El lenguaje de las células

Por Recaredo Veredas.

El lenguaje de las células. Nacho Gallego. Editorial Caballo de Troya. Madrid, 2010. 23 €. 416 páginas.

El lector medio ama la combinación de verdad –verdad literaria, emplazada entre la realidad y la verosimilitud- y narrativa. Suele darse cuando el autor decide contar circunstancias particularmente difíciles de su existencia. En ellas el autor se convierte en personaje, en un protagonista lúcido y digno, que asume sus defectos, afirma verdades como puños y posee una infinita sinceridad. Obviamente el autor que opta por la, llamémosla, opción confesional debe ser capaz de distanciarse de sí mismo y moldear su dolor como si fuera un recurso más. Las opciones y ejemplos son múltiples, desde la literatura de la enfermedad de Brodkey o Zorn a la del desamor de Wilde, pasando por complejas relaciones familiares –Torrente Giralt o Amis- o la narrativa de la extinción, que alcanzó sus más altas cimas en Auschwitz. El lenguaje de las células se encuadra dentro del primer bloque: el autor decide narrar su propia enfermedad, una dolencia que, según leemos en su biografía, terminó con su vida con apenas 36 años. Sin embargo el autor de El lenguaje de las células sale bien parado del empeño: su obra no es una repetición más o menos afortunada de moldes previos, ni una muestra más de literatura del dolor. Porque mira hacia otro lugar.

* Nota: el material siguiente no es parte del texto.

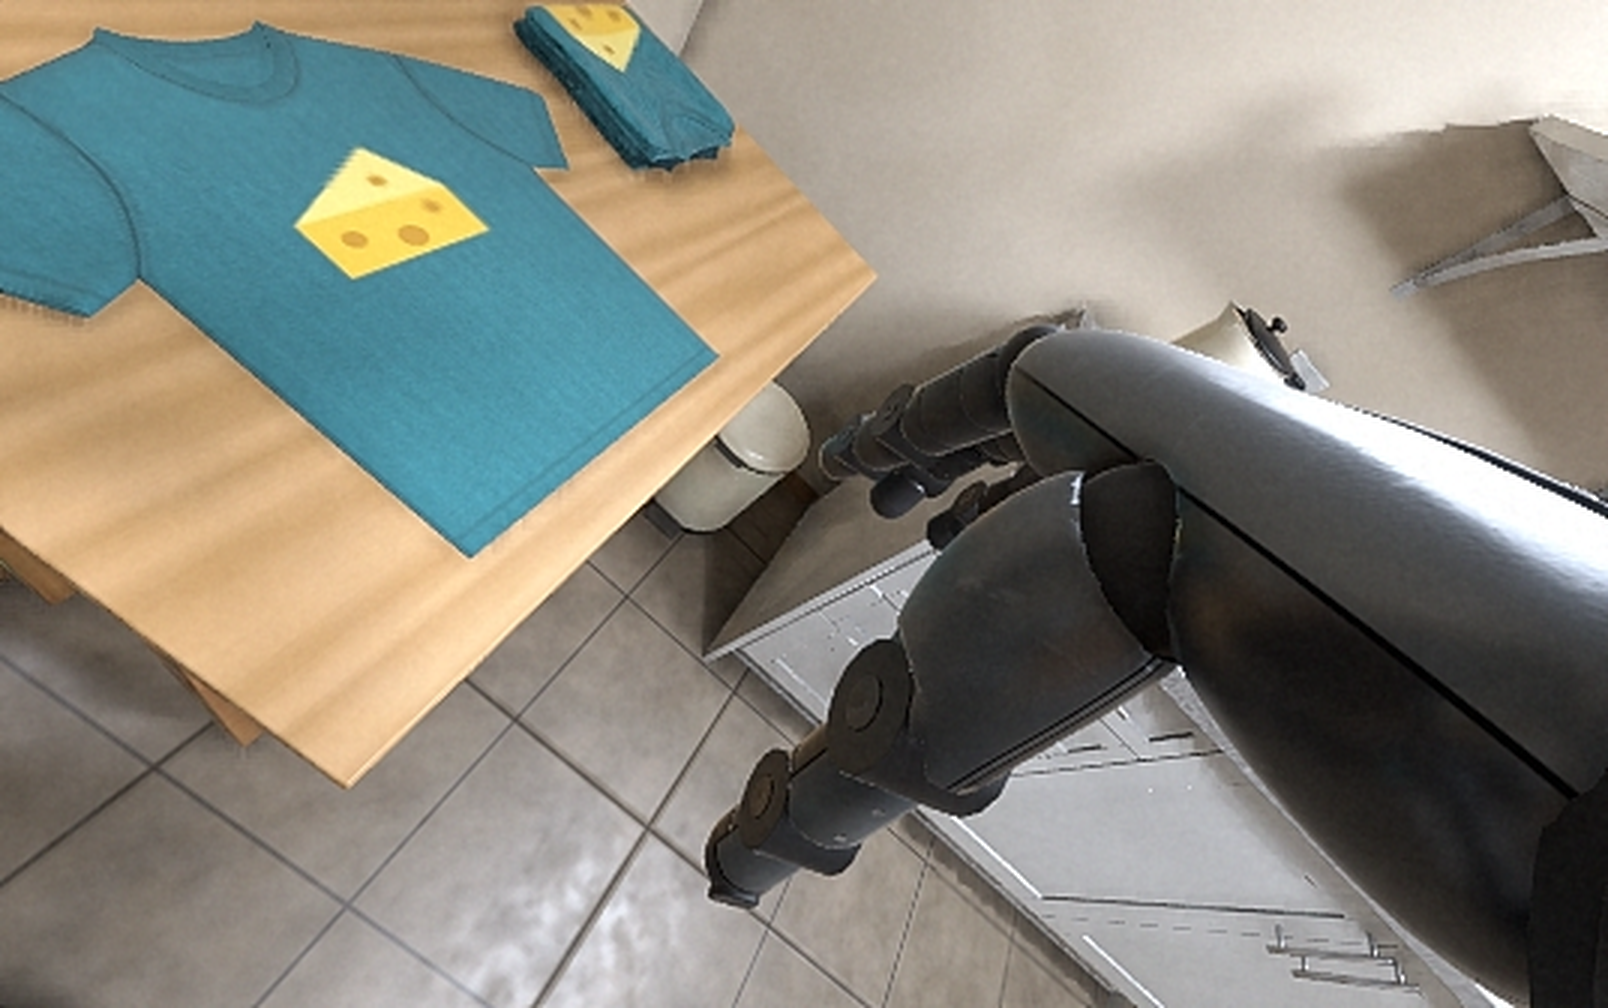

Nacho Gallego, aun poseyendo una prosa solvente, no es un virtuoso. Su escritura resulta a veces demasiado ingenua y parece carecer de esa capacidad para la palabra justa que define a “los escritores”. Sin embargo El lenguaje de las células conmueve, y no solo porque conozcamos lo que pretende el narrador y su fracaso final. Son otras las causas: en Nacho Gallego, y en su protagonista Joan, habita la búsqueda de la luz, la perpetua lucha, frente a la desesperación cuasi nihilista de otros autores. Su mirada sobre la enfermedad no es, lo que también resulta muy novedoso, negativa: posee suficiente lucidez y fuerza para saber que el vigor, el entusiasmo con que contempla los prodigios del día a día, son regalos del cáncer. Por eso, como afirma la contracubierta, este libro es, aunque sea el primero y último de su autor, una apuesta de futuro. Porque, por su distinción, modifica al lector mucho más que otros de mayor brillantes, mejor escritos, pero carentes de una posición propia. Además resulta válido como libro de viajes. Como una guía de lugares bellos y sorprendentes, que deberían visitarse antes de la muerte, del desvelamiento del código oculto de las células, un lenguaje incomprensible, pero cuya asunción es tan irremediable como la propia vida.